Developing a sense of good cheer in the face of adversity, you can specifically use adversity as the support for refuge and true spiritual development. I am discussing how you relate to your suffering, how you relate to your adversity, as it affects you in life and on the path.

Now, as you know, whenever you are suffering by way of the body, speech, and mind, be it physical illness or a mental affliction, this is a very big deal to you. Usually it appears as something major. Even if it’s minor, you make it into some great distress. If you lose a little money or if someone speaks nastily to you, it invokes a strong reaction.
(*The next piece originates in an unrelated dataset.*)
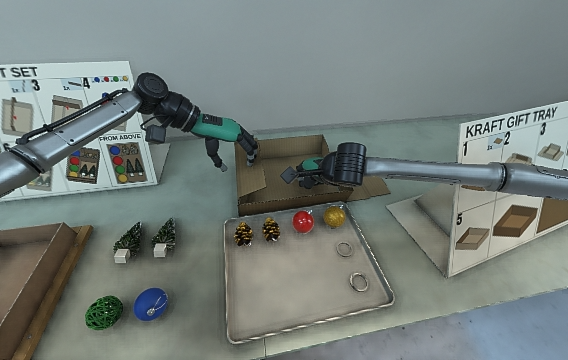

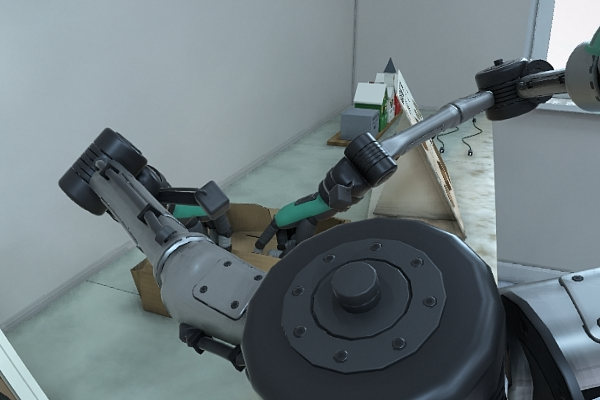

This is called “appearances arising as the enemy.” When your habituation to adversity reaches such a point that you actually fall prey to appearances arising as the enemy, it means that you no longer have patience for suffering.

…If you can’t bear the minor aspects of adversity in this, the best rebirth in cyclic existence, the precious human rebirth, what will you do when you’re reborn in the three lower realms? Samsara is so vast, so deep and limitless, and the number of sentient beings within samsara are equal to that. All of them want to be free; all of them desire liberation. You should consider then how unnecessary or pointless it is to think that your small problems in this fortunate life are so great, when in fact they really are not.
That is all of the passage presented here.